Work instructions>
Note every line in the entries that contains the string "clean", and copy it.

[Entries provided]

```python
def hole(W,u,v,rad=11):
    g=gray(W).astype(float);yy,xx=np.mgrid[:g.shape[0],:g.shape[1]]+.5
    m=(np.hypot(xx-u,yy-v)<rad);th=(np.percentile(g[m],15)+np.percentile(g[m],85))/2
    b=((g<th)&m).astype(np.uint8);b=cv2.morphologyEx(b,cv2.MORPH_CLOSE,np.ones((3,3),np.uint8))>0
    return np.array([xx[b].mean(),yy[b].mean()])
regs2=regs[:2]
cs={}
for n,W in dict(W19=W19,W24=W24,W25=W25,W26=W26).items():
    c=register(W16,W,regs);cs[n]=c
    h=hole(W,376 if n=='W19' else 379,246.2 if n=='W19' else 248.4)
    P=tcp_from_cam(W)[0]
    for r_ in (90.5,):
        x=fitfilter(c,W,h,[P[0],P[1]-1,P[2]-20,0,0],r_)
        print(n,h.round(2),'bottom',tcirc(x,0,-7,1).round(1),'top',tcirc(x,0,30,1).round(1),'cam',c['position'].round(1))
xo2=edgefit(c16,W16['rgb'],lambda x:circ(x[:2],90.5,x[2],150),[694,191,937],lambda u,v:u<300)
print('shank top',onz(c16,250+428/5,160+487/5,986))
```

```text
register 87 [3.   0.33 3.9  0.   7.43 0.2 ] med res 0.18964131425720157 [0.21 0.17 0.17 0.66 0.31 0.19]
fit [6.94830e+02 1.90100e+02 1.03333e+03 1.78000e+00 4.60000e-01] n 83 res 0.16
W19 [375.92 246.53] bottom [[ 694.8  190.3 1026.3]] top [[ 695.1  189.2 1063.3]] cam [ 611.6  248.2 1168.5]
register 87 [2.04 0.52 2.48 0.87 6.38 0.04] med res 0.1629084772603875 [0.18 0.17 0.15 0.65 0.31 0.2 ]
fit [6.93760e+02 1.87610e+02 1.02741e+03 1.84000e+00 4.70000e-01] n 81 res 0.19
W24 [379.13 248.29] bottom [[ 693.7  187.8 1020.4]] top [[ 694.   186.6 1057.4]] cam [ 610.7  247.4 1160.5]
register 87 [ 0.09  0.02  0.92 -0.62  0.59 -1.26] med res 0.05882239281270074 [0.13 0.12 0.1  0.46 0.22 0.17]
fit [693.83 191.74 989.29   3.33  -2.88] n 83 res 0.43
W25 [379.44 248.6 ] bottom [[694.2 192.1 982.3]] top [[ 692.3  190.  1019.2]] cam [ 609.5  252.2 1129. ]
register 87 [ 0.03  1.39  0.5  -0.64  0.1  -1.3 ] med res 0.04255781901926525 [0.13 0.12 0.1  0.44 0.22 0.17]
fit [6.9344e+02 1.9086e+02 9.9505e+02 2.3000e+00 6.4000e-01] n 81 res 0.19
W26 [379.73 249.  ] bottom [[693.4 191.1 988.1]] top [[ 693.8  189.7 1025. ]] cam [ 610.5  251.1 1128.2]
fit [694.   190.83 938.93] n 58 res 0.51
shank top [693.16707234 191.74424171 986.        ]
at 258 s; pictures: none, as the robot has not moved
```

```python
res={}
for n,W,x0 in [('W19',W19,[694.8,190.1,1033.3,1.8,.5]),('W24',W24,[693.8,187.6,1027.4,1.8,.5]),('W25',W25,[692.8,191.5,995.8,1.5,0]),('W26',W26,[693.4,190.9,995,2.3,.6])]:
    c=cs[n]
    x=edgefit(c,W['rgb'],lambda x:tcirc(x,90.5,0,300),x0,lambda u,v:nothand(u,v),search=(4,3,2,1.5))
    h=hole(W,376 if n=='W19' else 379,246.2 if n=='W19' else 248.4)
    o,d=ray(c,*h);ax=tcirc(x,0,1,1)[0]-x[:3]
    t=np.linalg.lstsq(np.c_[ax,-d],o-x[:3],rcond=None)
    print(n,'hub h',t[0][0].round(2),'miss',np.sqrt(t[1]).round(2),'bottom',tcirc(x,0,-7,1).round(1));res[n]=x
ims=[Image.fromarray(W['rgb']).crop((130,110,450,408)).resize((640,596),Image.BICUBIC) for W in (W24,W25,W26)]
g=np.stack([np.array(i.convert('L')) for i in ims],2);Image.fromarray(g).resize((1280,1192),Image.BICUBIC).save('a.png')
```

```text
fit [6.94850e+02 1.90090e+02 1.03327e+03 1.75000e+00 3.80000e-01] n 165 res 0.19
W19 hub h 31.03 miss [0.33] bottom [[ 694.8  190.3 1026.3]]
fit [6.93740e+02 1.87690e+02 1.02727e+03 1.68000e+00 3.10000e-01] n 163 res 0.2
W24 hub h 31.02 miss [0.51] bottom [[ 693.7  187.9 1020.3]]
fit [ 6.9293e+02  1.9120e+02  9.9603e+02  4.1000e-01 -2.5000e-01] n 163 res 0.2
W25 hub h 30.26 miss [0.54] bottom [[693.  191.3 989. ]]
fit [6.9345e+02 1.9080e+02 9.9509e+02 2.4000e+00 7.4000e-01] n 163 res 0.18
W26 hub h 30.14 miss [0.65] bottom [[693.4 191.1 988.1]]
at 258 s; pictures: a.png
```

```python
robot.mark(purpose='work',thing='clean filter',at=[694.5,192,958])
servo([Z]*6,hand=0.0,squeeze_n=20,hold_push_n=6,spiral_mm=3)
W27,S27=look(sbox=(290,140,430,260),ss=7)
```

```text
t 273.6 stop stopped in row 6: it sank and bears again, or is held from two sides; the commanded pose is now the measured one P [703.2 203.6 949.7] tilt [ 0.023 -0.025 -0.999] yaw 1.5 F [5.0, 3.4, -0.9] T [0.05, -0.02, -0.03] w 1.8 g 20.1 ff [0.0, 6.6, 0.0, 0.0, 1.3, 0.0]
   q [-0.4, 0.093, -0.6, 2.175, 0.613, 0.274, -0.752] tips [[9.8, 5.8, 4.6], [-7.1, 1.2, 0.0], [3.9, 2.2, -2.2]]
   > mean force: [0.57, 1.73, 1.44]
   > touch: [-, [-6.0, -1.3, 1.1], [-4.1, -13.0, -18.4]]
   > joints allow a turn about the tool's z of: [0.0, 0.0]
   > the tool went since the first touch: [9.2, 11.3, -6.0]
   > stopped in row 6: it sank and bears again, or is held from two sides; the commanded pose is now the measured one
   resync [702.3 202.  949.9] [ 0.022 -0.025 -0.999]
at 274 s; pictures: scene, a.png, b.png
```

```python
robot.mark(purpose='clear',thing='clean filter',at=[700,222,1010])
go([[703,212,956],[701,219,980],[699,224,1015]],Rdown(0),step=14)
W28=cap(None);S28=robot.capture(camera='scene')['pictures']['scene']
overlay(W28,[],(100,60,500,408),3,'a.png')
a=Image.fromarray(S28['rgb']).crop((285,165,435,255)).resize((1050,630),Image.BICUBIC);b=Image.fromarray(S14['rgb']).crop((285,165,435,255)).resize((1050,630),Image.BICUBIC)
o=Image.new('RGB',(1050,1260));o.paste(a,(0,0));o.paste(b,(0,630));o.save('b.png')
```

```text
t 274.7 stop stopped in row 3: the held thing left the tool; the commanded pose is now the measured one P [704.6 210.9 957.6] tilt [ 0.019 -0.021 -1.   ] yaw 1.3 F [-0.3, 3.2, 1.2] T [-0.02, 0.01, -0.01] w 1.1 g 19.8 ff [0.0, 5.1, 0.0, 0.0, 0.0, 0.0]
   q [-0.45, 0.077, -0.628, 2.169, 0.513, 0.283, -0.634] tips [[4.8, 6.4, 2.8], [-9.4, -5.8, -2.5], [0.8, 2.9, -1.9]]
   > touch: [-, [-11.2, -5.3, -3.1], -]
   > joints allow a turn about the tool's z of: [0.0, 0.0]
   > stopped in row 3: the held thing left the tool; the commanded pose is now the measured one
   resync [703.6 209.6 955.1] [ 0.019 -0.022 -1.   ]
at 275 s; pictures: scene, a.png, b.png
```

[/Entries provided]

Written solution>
robot.mark(purpose='work',thing='clean filter',at=[694.5,192,958])
robot.mark(purpose='clear',thing='clean filter',at=[700,222,1010])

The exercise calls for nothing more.